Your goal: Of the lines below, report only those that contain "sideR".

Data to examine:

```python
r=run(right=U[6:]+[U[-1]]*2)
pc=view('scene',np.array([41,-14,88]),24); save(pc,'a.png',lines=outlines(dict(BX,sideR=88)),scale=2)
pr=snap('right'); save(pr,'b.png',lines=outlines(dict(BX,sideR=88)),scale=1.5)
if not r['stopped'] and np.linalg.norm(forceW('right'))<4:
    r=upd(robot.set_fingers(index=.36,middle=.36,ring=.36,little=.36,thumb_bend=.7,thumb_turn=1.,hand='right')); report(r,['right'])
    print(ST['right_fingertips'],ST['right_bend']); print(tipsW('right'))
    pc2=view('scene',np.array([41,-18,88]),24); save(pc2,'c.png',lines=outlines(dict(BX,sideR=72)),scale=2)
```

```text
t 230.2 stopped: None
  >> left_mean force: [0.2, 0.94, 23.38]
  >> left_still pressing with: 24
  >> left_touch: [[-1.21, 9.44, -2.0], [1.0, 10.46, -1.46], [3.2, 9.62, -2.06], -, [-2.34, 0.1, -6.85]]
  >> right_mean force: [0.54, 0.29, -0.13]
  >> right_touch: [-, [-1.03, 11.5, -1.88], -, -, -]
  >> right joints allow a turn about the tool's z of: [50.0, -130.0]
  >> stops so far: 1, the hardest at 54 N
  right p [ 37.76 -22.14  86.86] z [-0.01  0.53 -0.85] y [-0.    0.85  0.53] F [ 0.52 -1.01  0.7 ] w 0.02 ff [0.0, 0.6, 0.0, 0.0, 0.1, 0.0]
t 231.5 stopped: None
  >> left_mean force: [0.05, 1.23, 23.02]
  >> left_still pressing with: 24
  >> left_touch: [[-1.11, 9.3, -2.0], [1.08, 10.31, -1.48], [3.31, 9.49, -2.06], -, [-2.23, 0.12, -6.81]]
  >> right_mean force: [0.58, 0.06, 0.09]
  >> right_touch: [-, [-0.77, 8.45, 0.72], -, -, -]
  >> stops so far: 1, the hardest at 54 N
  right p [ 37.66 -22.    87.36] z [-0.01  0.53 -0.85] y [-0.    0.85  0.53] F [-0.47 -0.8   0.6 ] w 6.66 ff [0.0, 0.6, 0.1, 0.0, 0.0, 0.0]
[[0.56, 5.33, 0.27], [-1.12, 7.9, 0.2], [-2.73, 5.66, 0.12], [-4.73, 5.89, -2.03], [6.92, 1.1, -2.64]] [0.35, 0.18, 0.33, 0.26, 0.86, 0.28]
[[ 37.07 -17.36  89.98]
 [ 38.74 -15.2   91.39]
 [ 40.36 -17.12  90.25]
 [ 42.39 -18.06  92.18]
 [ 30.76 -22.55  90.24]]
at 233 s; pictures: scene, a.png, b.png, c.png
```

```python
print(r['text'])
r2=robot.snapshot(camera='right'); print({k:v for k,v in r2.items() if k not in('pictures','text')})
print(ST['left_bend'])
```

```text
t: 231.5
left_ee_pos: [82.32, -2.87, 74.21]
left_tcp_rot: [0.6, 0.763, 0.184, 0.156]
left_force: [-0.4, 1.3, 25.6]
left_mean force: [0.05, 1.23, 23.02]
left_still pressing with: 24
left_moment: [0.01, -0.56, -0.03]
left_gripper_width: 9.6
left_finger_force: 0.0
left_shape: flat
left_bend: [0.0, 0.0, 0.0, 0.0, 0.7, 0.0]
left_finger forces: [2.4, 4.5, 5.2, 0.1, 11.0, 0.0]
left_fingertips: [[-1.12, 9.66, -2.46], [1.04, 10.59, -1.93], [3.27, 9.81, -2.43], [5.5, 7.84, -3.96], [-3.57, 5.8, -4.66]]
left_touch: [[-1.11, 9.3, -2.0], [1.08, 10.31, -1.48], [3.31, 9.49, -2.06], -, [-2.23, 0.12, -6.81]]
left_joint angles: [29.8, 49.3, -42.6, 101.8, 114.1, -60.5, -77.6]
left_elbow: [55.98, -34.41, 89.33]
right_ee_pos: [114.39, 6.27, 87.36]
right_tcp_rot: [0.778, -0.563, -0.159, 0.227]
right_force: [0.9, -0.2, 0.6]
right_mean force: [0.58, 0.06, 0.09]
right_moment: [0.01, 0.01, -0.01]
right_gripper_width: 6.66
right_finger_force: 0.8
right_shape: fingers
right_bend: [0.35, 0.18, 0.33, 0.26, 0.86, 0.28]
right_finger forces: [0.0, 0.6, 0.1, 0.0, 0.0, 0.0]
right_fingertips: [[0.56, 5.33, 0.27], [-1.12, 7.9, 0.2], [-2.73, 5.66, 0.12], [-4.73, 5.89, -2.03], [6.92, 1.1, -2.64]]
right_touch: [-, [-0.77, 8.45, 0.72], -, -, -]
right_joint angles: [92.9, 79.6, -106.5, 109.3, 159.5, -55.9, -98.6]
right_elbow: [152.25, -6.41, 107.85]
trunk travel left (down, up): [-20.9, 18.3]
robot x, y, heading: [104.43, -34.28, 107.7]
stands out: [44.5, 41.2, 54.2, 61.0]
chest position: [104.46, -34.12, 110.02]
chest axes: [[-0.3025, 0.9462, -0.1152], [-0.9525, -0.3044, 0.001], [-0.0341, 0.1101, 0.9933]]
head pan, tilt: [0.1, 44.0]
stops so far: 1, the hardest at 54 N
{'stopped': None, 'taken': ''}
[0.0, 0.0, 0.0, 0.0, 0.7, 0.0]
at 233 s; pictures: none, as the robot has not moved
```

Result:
pc=view('scene',np.array([41,-14,88]),24); save(pc,'a.png',lines=outlines(dict(BX,sideR=88)),scale=2)
pr=snap('right'); save(pr,'b.png',lines=outlines(dict(BX,sideR=88)),scale=1.5)
    pc2=view('scene',np.array([41,-18,88]),24); save(pc2,'c.png',lines=outlines(dict(BX,sideR=72)),scale=2)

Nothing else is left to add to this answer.